このような構造で、どちらにしろ、ローゼンフェルドにはエドゥのチームで分析を担当するくらいしかやることがなかったはずだ。
アーセナルはクラブの意思決定にかかわる人数を減らす方向に歩んでいる。もちろん多様性のある意見を取り入れるのは重要だが、それにより決定が遅れてしまうこともある。
次の夏の移籍市場は非常に興味深いものになるだろう。アーセナルにとって新しい時代の始まりであるというだけではなく、選手獲得チームにとっても新方針を披露する機会となる。
もちろん変革にはリスクが伴うが、この夏どんな選手がアーセナルに加入するか楽しみに待ちたいと思う。
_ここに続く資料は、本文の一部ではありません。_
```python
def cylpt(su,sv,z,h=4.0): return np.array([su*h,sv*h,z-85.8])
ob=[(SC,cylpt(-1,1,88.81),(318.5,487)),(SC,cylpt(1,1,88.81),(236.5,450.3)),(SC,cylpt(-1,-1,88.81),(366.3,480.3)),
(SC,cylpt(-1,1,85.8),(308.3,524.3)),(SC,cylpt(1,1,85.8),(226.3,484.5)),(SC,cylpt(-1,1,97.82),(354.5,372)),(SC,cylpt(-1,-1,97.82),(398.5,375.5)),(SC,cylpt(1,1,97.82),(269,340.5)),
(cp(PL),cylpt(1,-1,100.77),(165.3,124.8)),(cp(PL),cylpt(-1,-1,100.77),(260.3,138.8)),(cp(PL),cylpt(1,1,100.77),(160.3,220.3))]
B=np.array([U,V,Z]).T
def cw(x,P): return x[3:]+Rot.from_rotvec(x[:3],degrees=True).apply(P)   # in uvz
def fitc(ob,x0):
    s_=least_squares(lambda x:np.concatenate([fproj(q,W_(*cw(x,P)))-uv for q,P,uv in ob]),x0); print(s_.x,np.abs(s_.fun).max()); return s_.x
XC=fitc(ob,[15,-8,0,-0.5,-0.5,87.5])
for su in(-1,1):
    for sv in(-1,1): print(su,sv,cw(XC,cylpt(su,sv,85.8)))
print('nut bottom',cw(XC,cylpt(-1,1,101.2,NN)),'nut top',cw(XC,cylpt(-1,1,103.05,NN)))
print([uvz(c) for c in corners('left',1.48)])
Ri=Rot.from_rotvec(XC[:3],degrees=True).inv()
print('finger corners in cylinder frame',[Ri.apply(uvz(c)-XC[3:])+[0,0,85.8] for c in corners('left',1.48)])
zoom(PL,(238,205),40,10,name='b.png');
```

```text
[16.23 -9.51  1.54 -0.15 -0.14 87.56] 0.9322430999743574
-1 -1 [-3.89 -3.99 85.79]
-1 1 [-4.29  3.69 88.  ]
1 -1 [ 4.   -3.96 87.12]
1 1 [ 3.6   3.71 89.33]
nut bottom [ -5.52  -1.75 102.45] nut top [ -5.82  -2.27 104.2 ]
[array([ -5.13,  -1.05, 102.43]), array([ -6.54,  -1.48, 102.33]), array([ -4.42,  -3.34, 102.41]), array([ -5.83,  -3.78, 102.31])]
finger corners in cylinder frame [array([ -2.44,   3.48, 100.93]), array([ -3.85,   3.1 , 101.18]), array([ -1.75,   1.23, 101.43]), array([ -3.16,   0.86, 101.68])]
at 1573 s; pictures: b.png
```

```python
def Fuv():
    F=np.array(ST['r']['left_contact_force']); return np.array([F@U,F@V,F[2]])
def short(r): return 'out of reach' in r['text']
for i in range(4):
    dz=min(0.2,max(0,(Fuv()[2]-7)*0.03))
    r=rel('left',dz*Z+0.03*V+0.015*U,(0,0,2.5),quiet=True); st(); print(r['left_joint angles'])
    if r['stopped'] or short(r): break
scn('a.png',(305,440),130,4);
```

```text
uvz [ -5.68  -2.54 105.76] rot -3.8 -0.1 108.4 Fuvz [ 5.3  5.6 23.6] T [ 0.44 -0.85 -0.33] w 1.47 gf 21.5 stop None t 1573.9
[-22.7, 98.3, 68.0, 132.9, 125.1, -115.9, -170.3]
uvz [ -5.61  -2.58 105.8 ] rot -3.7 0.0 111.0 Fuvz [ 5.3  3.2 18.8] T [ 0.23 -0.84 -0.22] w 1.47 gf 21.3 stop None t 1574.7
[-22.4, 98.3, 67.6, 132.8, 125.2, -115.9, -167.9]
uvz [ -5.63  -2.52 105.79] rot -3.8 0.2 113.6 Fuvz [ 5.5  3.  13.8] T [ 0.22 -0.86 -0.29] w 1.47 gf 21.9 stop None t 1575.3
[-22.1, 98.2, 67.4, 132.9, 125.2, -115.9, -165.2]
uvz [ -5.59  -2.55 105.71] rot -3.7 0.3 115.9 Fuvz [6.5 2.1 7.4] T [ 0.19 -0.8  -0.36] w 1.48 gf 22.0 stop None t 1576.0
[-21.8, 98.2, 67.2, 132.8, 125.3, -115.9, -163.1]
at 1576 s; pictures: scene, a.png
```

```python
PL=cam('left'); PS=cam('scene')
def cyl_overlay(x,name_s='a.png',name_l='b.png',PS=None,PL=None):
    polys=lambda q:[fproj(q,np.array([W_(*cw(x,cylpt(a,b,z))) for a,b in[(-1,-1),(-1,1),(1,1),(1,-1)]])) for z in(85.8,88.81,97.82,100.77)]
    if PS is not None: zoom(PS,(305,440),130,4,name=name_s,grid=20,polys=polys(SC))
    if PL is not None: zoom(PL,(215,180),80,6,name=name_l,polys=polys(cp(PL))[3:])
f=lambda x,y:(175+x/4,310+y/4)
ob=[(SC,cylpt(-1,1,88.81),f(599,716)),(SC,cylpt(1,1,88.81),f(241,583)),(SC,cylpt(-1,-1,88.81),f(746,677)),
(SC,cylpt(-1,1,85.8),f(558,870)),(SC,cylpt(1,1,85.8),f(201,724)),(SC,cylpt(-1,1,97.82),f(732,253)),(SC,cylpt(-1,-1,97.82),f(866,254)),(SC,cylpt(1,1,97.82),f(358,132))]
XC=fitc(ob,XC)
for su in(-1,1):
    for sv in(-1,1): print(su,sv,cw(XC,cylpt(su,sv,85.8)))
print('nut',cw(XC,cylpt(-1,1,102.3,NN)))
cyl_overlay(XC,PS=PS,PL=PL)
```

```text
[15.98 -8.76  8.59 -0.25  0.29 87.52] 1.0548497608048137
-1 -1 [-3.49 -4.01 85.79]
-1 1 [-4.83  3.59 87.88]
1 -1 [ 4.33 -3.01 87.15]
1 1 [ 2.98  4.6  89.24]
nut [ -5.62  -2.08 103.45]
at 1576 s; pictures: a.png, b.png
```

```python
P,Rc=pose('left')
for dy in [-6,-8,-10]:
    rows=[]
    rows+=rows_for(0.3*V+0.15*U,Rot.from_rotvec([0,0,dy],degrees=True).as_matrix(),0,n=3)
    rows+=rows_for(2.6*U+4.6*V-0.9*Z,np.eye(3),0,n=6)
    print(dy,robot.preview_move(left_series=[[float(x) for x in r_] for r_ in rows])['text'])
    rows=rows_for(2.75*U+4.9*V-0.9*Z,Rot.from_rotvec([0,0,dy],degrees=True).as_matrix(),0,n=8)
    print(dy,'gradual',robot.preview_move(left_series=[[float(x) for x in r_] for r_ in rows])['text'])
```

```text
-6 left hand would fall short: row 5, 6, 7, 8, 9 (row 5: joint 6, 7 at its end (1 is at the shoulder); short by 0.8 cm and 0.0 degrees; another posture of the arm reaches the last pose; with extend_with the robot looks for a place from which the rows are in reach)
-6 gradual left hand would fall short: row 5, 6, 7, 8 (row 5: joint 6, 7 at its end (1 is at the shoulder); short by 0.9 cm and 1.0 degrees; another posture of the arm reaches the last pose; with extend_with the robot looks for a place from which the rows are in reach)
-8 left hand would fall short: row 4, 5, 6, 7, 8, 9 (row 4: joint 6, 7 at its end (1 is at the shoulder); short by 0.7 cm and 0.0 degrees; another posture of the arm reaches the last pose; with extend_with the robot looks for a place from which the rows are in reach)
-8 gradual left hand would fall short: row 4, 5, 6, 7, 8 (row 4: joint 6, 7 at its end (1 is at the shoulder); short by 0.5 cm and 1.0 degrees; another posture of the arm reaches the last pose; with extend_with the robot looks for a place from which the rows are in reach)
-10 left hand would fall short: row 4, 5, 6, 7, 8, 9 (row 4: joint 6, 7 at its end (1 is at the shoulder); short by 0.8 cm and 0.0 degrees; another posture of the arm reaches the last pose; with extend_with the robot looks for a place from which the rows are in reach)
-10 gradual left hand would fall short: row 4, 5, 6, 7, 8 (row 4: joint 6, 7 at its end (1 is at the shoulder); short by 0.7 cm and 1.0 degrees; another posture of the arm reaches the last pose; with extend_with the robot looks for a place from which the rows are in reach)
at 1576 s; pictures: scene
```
(Source: http://ltarsenal.com/jaeson-rosenfeld-how-statdna-gurus-departure-will-affect-arsenals-business/)
ディスカッション
コメント一覧
練習の為だけに、ある種の選手を雇うチーム、監督がかつてはいた。今でもいるが大分減った。。アーセナルの功績は大きい。エドゥは退団後それを発信し続けてくれた。戻ってからは、「まず今いる選手が大事」といった。また、アルテタの采配、選手のチョイスも完全にスポーツ的な意味でも納得できるものであり、ローゼンバーグ氏は、安心して退団したのだろう。…20年かけて創り上げた道徳的規範は守られた。
名前間違えました。すみませんでした。